Israeli journalists have also criticized Pakistan's nuclear weapons program.

==United Kingdom==

As of 2005, the United Kingdom had the largest overseas Pakistani community, who are known as British Pakistanis. There have been periodic ethnic tensions faced by the Pakistani community. The ethnic slur "Paki" was commonly used to refer to Pakistanis. However, the term has also been used for non-Pakistani South Asians. The word is being reclaimed by younger British Pakistanis, who use it themselves although this remains controversial.

British Pakistanis were eight times more likely to be victims of a racially motivated attack than white people in 1996. The chances of a Pakistani being racially attacked in a year is more than 4% – the highest rate in the country, along with British Bangladeshis – though this has come down from 8% a year in 1996. According to a 2016 YouGov survey, around 20% of respondents were against admitting immigrants from Pakistan and four other countries – Turkey, Egypt, Romania and Nigeria.

=== "Paki-bashing" ===

Starting in the late 1960s, and peaking in the 1970s and 1980s, violent gangs opposed to immigration took part in frequent attacks known as "Paki-bashing", which targeted and assaulted Pakistanis and other British South Asians. "Paki-bashing" was unleashed after Enoch Powell's inflammatory Rivers of Blood speech in 1968, and peaked during the 1970s–1980s, with the attacks mainly linked to far-right fascist, racist and anti-immigrant movements, including the white power skinheads, the National Front, and the British National Party (BNP).

These attacks were usually referred to as either "Paki-bashing" or "skinhead terror", with the attackers usually called "Paki-bashers" or "skinheads". "Paki-bashing" was also fueled by the media's anti-immigrant and anti-Pakistani rhetoric at the time, and by systemic failures of state authorities, which included under-reporting racist attacks, the criminal justice system not taking racist attacks seriously, constant racial harassment by police, and sometimes police involvement in racist violence.

==United States==

Public opinion polling shows that the United States has one of the most anti-Pakistan sentiment of any country with 69% expressing a negative view in a 2014 BBC poll.
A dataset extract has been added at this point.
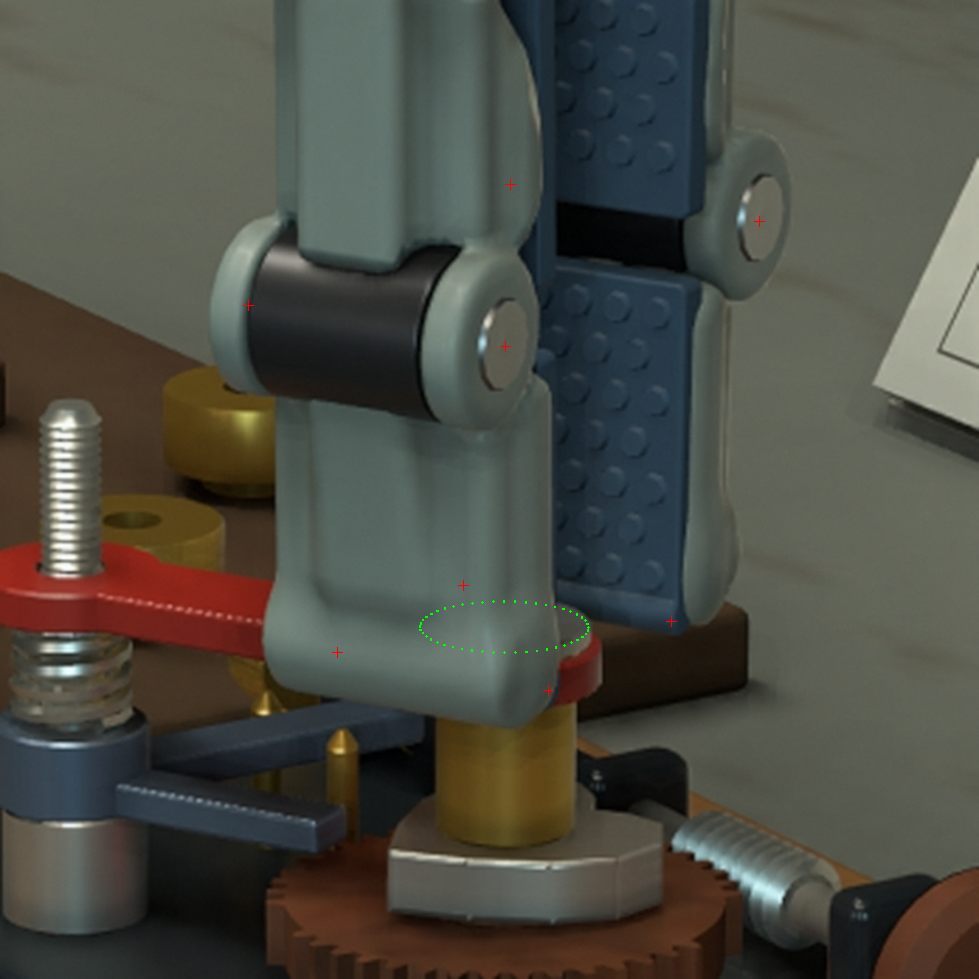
Since the September 11, 2001 attacks, Pakistani Americans have been targeted more often in hate crime attacks. Pakistani Americans are subjected to greater scrutiny in airport security checks. Up to 45,000 of the estimated 100,000-strong Pakistani community in New York were deported or left voluntarily following the attacks. Following these attacks, a few Pakistanis have identified themselves as "Indians" (Note: A significant minority of people in Pakistan are Muslims who immigrated from mostly present-day India and other parts of the subcontinent. They are known as the Muhajirs and commonly self-identity with modern India instead. Fewer of them are even Christians.) to avoid discrimination and obtain jobs.

In 2006, Hasan, a Princeton University graduate, was arrested by officials of the Immigration and Customs Enforcement (ICE). They allegedly tortured him, accusing him of having ties to Al Qaeda before deporting him to Pakistan. In 2009, his wife requested the U.S. Embassy in Islamabad review his case in 2009.